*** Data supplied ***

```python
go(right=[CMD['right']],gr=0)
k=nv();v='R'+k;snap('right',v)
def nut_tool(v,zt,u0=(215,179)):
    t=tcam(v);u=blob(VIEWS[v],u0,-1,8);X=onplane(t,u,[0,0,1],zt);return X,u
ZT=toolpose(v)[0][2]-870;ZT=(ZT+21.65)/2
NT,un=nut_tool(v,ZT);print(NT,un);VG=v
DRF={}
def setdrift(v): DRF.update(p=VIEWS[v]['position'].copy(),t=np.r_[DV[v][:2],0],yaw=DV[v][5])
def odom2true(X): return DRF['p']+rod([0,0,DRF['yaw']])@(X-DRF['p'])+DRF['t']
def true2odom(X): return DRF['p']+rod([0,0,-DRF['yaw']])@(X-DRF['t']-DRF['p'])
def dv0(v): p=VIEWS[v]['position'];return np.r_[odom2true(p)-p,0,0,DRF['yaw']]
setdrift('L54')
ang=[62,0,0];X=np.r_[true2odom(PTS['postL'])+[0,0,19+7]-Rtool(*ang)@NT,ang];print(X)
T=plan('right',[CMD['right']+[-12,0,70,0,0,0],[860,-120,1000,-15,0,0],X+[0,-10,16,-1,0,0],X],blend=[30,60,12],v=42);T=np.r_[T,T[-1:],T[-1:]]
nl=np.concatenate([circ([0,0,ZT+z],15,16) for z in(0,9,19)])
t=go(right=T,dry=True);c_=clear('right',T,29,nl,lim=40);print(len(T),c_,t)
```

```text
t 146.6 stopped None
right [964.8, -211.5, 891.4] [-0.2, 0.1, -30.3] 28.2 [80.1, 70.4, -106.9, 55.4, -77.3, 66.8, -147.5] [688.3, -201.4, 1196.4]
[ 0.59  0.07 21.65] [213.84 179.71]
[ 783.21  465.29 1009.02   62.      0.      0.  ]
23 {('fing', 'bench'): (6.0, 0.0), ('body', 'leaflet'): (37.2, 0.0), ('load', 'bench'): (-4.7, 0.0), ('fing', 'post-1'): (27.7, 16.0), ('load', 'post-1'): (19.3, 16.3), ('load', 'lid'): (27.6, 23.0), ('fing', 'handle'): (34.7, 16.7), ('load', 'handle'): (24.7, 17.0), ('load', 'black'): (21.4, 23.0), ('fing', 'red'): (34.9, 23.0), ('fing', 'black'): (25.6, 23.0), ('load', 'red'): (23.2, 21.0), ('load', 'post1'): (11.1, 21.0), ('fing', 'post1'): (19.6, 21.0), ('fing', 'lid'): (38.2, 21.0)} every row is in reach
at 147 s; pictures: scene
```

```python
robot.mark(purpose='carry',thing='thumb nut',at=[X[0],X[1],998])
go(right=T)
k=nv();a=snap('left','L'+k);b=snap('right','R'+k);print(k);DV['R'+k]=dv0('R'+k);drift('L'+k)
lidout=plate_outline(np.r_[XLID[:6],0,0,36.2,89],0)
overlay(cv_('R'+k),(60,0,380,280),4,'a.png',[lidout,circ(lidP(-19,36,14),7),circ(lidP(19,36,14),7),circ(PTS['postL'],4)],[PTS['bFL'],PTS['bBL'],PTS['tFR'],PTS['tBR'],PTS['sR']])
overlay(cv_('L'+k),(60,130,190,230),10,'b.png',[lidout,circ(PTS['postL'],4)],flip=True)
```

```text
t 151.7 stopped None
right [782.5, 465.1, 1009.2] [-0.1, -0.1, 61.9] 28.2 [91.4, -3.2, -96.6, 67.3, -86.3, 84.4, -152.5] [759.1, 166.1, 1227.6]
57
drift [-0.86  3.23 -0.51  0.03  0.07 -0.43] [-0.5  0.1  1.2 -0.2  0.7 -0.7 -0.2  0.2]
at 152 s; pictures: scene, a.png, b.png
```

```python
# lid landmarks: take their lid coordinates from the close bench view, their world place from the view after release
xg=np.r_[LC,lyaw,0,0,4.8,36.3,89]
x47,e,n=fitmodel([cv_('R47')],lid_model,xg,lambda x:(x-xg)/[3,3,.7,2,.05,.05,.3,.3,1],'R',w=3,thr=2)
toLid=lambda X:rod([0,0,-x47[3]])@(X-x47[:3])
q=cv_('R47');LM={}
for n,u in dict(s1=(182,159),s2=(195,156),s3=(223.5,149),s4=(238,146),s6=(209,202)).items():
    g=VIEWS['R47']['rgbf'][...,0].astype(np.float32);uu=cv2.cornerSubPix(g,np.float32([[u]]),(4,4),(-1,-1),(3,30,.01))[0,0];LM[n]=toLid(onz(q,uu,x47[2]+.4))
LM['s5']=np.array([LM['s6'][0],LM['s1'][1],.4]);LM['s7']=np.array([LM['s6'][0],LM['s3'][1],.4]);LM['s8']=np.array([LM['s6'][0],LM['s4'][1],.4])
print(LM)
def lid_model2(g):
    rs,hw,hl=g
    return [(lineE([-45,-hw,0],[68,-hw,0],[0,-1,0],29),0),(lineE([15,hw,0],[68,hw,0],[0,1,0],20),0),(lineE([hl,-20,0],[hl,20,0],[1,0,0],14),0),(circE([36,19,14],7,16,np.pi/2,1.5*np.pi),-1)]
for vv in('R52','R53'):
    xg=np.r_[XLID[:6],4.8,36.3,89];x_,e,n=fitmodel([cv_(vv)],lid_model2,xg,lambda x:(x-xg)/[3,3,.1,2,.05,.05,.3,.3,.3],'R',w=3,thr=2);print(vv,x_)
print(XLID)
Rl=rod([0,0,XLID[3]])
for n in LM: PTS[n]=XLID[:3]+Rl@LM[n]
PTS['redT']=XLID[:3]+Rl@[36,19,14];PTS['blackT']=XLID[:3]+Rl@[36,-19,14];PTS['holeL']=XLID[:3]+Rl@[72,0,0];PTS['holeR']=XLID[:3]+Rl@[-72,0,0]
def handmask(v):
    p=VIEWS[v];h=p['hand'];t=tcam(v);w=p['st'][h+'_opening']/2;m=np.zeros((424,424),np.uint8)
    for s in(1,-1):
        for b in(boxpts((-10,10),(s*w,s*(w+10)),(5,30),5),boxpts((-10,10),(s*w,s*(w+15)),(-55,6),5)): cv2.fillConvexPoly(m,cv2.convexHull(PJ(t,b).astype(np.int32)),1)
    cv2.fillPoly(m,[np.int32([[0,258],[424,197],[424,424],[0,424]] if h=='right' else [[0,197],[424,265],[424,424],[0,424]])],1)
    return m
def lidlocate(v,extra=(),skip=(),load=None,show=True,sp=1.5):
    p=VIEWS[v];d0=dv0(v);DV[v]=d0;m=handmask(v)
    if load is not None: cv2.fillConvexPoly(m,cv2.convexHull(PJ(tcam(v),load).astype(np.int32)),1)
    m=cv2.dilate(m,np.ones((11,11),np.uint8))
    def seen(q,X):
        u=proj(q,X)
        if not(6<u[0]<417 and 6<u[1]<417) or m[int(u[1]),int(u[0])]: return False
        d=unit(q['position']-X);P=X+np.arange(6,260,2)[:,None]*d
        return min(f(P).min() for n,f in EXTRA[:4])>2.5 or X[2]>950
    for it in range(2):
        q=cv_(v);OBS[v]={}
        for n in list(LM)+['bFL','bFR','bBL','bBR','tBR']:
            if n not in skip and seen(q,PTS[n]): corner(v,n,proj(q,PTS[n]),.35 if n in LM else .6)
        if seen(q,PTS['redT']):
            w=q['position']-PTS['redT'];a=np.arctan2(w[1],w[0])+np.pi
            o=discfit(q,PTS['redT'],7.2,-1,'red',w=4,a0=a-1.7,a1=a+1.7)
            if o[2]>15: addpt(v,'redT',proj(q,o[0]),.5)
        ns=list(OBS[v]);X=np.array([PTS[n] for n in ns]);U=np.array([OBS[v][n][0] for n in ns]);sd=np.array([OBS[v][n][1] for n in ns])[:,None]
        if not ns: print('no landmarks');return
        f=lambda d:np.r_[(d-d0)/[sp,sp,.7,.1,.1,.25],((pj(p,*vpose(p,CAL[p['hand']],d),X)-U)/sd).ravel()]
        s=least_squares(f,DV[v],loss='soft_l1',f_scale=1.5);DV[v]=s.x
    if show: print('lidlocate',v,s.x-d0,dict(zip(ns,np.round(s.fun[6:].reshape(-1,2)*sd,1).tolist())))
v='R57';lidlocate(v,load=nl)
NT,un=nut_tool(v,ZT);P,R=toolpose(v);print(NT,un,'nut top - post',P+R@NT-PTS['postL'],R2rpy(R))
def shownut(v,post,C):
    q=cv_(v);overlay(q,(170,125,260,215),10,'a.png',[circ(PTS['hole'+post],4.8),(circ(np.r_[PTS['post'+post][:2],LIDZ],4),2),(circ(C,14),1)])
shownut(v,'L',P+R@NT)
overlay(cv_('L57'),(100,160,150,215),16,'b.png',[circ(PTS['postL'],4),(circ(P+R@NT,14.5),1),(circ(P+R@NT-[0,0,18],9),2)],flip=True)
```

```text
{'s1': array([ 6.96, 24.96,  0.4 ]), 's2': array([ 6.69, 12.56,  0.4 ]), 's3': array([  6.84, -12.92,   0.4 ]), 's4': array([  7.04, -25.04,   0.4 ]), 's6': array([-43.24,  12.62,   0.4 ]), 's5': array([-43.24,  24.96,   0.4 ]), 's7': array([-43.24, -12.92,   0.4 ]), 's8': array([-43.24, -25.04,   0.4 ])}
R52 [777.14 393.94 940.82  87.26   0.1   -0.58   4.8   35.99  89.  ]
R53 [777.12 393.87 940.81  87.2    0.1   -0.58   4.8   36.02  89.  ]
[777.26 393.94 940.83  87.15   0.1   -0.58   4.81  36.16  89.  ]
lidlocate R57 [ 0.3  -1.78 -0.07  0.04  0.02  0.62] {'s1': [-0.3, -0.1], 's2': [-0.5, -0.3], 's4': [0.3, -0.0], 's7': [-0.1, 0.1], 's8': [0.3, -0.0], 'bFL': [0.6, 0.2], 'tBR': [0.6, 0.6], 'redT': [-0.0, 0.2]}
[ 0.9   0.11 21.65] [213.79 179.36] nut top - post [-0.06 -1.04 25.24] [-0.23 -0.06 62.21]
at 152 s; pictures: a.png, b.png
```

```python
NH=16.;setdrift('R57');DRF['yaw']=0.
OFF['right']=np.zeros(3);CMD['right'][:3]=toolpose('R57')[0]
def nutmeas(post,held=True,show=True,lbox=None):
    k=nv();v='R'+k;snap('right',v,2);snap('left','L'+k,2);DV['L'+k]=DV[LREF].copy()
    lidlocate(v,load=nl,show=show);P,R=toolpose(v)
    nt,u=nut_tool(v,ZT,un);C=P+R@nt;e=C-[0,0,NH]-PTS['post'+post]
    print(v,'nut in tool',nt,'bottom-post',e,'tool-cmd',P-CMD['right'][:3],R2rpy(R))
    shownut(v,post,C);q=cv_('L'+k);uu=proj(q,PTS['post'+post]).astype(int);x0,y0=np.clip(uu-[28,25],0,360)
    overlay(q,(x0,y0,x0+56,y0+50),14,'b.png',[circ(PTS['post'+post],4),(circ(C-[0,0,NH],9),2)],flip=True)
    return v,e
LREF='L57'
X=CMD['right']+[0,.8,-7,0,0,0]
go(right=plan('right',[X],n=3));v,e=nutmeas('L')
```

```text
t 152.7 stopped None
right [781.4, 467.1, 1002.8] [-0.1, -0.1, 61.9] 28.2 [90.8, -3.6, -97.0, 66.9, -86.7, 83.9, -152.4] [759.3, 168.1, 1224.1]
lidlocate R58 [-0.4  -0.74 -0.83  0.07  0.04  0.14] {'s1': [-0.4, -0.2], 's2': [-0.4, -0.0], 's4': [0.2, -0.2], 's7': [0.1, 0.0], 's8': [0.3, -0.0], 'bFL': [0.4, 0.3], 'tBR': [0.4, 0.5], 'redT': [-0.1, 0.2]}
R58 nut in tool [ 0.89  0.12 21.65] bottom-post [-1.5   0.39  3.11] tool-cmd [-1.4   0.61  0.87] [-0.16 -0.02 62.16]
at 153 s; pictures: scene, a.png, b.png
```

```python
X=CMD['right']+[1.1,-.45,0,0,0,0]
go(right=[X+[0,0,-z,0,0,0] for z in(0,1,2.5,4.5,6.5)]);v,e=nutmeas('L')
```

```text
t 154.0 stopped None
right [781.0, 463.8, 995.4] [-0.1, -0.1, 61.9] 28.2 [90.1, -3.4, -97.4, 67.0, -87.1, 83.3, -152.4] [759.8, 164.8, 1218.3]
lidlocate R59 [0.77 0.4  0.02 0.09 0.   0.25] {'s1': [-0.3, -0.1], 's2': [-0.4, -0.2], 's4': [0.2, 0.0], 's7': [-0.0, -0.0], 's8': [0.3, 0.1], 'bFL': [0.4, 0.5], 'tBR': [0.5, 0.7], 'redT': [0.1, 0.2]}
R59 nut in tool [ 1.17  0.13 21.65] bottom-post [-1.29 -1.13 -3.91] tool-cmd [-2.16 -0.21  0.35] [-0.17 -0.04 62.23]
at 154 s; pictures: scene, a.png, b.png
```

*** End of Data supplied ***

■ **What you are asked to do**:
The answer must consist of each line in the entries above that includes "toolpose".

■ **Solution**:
ZT=toolpose(v)[0][2]-870;ZT=(ZT+21.65)/2
NT,un=nut_tool(v,ZT);P,R=toolpose(v);print(NT,un,'nut top - post',P+R@NT-PTS['postL'],R2rpy(R))
OFF['right']=np.zeros(3);CMD['right'][:3]=toolpose('R57')[0]
    lidlocate(v,load=nl,show=show);P,R=toolpose(v)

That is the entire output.